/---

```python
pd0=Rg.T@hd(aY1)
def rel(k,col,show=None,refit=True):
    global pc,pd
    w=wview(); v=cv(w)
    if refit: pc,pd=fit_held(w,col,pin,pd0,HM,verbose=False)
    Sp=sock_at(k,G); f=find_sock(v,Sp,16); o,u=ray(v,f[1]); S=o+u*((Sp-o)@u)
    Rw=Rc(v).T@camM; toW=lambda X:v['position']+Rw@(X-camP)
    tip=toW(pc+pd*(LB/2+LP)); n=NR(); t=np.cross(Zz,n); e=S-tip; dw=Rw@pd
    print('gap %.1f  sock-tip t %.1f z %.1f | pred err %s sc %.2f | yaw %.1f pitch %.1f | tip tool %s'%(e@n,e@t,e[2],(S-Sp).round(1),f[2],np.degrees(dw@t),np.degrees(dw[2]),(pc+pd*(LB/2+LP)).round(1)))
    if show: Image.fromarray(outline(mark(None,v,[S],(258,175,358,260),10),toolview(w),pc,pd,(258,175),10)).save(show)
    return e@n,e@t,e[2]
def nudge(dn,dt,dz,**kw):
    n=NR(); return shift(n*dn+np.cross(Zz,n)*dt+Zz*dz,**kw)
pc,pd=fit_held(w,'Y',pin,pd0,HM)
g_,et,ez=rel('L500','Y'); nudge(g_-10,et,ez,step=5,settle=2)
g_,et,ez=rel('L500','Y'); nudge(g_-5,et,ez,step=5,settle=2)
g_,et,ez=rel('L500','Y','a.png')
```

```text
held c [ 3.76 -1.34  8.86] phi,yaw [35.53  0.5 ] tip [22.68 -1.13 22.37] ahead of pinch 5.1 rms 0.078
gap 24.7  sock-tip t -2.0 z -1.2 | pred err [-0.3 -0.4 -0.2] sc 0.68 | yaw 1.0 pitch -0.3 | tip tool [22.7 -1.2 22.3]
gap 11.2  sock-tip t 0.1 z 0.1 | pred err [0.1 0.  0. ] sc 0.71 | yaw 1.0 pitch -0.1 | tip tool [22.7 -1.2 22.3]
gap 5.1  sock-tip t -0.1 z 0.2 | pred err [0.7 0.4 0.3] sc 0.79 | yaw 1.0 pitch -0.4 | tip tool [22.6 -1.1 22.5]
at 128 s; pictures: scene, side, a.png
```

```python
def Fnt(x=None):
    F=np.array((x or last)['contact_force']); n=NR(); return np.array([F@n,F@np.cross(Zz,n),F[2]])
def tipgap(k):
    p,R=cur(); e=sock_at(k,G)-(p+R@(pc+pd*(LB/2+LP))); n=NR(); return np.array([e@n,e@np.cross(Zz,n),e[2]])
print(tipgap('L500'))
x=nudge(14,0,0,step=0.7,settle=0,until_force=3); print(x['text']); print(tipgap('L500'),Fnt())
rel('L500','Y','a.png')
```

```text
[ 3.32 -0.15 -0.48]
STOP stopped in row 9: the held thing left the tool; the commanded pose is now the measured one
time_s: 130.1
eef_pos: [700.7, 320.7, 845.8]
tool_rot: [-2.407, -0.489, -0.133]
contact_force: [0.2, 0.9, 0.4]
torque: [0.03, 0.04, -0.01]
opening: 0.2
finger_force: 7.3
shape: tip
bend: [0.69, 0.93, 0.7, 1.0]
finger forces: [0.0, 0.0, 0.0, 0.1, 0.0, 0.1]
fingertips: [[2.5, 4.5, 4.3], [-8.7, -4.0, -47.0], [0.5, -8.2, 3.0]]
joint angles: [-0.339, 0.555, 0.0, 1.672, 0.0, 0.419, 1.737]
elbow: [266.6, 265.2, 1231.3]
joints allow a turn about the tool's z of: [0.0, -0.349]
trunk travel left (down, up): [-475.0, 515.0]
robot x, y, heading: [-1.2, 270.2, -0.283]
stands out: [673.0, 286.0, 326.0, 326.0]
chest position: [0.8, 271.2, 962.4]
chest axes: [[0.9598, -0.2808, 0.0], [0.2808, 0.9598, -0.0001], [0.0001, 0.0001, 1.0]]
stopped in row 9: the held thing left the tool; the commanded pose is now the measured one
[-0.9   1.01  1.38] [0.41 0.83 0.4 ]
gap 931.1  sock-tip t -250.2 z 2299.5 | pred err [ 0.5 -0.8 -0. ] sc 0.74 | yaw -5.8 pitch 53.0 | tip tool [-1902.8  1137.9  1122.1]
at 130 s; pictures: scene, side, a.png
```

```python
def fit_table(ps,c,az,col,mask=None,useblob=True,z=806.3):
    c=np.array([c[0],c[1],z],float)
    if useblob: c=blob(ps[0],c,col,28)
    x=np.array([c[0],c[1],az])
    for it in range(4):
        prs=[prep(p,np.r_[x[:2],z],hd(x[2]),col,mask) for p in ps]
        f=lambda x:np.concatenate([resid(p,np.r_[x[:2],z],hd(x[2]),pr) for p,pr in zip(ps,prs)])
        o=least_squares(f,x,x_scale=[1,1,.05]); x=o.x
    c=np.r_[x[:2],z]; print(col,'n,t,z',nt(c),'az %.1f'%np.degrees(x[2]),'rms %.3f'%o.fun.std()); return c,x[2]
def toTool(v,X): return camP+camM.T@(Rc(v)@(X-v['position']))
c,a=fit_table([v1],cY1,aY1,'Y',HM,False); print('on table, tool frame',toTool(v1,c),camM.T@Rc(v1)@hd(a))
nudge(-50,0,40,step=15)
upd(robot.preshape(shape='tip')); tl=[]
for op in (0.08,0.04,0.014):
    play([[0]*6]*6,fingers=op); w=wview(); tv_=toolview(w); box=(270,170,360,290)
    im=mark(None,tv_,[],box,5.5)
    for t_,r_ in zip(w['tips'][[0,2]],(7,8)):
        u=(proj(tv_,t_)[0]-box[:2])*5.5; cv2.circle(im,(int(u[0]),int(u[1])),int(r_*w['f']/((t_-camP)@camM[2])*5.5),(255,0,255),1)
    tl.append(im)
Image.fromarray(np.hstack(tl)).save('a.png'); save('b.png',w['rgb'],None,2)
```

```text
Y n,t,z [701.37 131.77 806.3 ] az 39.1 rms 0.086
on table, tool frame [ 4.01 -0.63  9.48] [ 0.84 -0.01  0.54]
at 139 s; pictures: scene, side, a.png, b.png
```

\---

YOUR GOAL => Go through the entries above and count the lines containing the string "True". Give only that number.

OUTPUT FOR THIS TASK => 2